The Curmudgeon


Tuesday, December 13, 2011

Impulse Control

A report into neuroscience and the law has once again pointed up the dangers of mixing the moral and political with the merely scientific. Scientists have discovered that children and adolescents are less mature than adults, and some have reasoned from this that "the age of criminal responsibility in the UK is unreasonably low, and the evidence of individual differences suggests that an arbitrary cut-off age may not be justifiable", except perhaps from the viewpoint of lynch-mob ethics and prison profitability. As scientists, lawyers and pre-governmental Liberal Democrats we may, of course, deplore such things as moral outrages; but, politics being the art of the possible in a big society which has no very big interest in educating, amusing or employing its offspring, what else is one to do?
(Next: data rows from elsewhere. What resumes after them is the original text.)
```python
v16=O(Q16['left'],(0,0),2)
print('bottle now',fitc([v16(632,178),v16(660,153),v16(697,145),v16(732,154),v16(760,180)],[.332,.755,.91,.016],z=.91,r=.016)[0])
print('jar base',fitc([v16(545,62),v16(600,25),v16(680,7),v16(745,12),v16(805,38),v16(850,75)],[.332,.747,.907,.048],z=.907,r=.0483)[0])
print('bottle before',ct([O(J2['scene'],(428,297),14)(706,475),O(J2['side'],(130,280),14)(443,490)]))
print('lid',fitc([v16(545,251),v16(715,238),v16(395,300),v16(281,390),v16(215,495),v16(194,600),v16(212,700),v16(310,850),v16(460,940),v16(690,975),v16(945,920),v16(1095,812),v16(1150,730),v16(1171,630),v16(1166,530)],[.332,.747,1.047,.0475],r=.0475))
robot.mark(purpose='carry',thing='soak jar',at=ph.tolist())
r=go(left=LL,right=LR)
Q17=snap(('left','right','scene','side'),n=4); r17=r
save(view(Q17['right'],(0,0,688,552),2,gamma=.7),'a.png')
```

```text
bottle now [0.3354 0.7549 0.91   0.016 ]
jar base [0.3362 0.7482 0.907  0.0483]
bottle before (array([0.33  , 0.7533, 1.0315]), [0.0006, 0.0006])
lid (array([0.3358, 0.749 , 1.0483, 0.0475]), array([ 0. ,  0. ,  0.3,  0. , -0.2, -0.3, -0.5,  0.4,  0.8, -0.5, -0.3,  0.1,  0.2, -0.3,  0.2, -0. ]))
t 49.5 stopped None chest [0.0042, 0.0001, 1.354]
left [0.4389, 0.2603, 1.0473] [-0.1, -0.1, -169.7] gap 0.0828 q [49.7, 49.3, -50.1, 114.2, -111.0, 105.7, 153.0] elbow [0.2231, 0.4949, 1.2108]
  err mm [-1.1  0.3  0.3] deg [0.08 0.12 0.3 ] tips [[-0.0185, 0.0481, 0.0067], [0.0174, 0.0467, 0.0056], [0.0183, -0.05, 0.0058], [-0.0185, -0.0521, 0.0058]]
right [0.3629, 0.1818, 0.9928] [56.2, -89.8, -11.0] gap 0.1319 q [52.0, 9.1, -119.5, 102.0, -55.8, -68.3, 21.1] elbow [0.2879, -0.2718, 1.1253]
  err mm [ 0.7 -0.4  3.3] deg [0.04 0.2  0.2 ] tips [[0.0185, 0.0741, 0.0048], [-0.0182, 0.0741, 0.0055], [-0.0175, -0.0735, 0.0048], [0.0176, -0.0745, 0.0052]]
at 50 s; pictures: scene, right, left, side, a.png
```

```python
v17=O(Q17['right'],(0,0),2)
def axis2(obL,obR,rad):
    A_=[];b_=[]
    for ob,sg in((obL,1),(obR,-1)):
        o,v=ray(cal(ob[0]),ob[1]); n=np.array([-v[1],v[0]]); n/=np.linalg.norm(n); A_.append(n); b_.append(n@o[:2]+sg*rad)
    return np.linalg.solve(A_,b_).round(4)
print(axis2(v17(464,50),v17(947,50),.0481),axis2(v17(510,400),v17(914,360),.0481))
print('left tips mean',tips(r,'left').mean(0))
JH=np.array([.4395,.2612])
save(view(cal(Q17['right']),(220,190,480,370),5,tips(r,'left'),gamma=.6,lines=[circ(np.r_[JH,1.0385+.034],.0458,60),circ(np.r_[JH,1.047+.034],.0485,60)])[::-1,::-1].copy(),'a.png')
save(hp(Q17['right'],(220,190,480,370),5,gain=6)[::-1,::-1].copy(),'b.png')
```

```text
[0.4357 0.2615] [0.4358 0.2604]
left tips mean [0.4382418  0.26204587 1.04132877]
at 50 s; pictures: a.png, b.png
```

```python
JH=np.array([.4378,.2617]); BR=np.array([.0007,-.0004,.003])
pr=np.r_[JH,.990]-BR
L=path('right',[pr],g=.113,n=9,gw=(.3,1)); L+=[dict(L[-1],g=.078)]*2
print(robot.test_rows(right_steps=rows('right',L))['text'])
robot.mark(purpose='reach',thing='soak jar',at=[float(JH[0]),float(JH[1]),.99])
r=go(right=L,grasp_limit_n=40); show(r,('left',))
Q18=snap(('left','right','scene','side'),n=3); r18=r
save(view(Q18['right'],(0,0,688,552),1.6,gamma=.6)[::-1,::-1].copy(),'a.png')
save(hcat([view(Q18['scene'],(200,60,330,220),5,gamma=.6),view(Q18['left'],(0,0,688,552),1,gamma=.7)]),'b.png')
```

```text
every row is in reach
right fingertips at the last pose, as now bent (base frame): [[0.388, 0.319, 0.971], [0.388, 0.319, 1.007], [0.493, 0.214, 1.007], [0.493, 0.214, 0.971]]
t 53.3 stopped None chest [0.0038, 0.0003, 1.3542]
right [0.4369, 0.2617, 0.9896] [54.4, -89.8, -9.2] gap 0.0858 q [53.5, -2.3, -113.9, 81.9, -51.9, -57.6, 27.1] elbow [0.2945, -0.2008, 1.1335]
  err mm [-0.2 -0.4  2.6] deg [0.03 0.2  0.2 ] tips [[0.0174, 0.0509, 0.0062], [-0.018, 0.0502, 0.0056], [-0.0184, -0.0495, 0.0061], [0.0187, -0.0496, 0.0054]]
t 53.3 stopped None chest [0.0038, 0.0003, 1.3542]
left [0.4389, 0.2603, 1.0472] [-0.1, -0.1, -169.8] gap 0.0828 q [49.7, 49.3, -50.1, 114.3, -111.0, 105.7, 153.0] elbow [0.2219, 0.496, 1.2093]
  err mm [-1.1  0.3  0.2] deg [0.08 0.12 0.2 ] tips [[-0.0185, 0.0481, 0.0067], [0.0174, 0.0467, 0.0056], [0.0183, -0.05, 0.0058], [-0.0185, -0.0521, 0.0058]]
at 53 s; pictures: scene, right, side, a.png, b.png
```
On the bright side, a former professor of law at King's College London claims that it is impossible to predict with any degree of certainty or accuracy whether a particular individual will re-offend on leaving prison; which is about as compelling an argument for harsher laws and longer sentences as any socially mature pension-plundering warmonger is likely to require.


  • At 8:14 pm , Anonymous Madame X said...

    We used to have something called the juvenile justice system that was designed to educate and rehabilitate, which could hold inmates until they were 25. Now we just try children as adults and house them in supermaxes up to life without parole (meaning forever). It's not as expensive as you'd think, because children rarely survive to adulthood that hostile environment.

    This is considered perfectly acceptable by people who excuse their own cruel actions by alleging satanic interference or patriotism or market forces.